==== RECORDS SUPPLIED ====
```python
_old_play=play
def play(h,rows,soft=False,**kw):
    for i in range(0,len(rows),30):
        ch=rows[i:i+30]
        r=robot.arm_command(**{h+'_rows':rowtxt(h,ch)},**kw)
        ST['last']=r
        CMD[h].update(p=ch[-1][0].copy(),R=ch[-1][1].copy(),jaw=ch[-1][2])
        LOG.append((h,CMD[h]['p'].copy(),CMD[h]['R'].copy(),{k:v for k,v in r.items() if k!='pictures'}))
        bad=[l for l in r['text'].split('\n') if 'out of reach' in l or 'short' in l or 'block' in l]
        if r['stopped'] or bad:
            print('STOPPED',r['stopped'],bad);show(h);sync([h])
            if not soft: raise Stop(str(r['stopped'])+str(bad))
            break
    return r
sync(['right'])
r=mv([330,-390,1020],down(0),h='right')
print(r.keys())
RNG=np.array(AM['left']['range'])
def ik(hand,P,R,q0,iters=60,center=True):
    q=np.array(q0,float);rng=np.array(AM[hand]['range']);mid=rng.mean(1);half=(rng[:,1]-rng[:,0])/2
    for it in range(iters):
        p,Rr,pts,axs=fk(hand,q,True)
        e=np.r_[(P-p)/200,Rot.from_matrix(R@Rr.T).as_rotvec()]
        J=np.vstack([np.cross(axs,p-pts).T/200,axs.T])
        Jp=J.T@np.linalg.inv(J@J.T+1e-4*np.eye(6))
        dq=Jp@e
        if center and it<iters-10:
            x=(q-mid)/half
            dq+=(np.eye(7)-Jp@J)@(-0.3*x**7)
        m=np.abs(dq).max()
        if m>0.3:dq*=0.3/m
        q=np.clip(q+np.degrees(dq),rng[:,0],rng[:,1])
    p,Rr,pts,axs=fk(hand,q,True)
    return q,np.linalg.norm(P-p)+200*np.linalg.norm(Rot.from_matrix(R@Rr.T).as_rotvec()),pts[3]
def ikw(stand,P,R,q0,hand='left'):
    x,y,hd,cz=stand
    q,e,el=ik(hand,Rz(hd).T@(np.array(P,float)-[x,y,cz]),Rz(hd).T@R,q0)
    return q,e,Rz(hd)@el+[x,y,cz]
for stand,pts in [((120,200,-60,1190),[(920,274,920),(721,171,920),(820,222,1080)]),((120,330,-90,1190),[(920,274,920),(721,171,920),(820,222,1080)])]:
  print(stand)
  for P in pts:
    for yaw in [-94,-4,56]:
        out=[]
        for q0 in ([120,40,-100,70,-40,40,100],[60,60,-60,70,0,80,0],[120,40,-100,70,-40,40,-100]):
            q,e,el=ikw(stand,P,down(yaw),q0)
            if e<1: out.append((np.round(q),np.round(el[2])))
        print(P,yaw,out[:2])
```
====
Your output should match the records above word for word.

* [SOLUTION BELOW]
```python
_old_play=play
def play(h,rows,soft=False,**kw):
    for i in range(0,len(rows),30):
        ch=rows[i:i+30]
        r=robot.arm_command(**{h+'_rows':rowtxt(h,ch)},**kw)
        ST['last']=r
        CMD[h].update(p=ch[-1][0].copy(),R=ch[-1][1].copy(),jaw=ch[-1][2])
        LOG.append((h,CMD[h]['p'].copy(),CMD[h]['R'].copy(),{k:v for k,v in r.items() if k!='pictures'}))
        bad=[l for l in r['text'].split('\n') if 'out of reach' in l or 'short' in l or 'block' in l]
        if r['stopped'] or bad:
            print('STOPPED',r['stopped'],bad);show(h);sync([h])
            if not soft: raise Stop(str(r['stopped'])+str(bad))
            break
    return r
sync(['right'])
r=mv([330,-390,1020],down(0),h='right')
print(r.keys())
RNG=np.array(AM['left']['range'])
def ik(hand,P,R,q0,iters=60,center=True):
    q=np.array(q0,float);rng=np.array(AM[hand]['range']);mid=rng.mean(1);half=(rng[:,1]-rng[:,0])/2
    for it in range(iters):
        p,Rr,pts,axs=fk(hand,q,True)
        e=np.r_[(P-p)/200,Rot.from_matrix(R@Rr.T).as_rotvec()]
        J=np.vstack([np.cross(axs,p-pts).T/200,axs.T])
        Jp=J.T@np.linalg.inv(J@J.T+1e-4*np.eye(6))
        dq=Jp@e
        if center and it<iters-10:
            x=(q-mid)/half
            dq+=(np.eye(7)-Jp@J)@(-0.3*x**7)
        m=np.abs(dq).max()
        if m>0.3:dq*=0.3/m
        q=np.clip(q+np.degrees(dq),rng[:,0],rng[:,1])
    p,Rr,pts,axs=fk(hand,q,True)
    return q,np.linalg.norm(P-p)+200*np.linalg.norm(Rot.from_matrix(R@Rr.T).as_rotvec()),pts[3]
def ikw(stand,P,R,q0,hand='left'):
    x,y,hd,cz=stand
    q,e,el=ik(hand,Rz(hd).T@(np.array(P,float)-[x,y,cz]),Rz(hd).T@R,q0)
    return q,e,Rz(hd)@el+[x,y,cz]
for stand,pts in [((120,200,-60,1190),[(920,274,920),(721,171,920),(820,222,1080)]),((120,330,-90,1190),[(920,274,920),(721,171,920),(820,222,1080)])]:
  print(stand)
  for P in pts:
    for yaw in [-94,-4,56]:
        out=[]
        for q0 in ([120,40,-100,70,-40,40,100],[60,60,-60,70,0,80,0],[120,40,-100,70,-40,40,-100]):
            q,e,el=ikw(stand,P,down(yaw),q0)
            if e<1: out.append((np.round(q),np.round(el[2])))
        print(P,yaw,out[:2])
```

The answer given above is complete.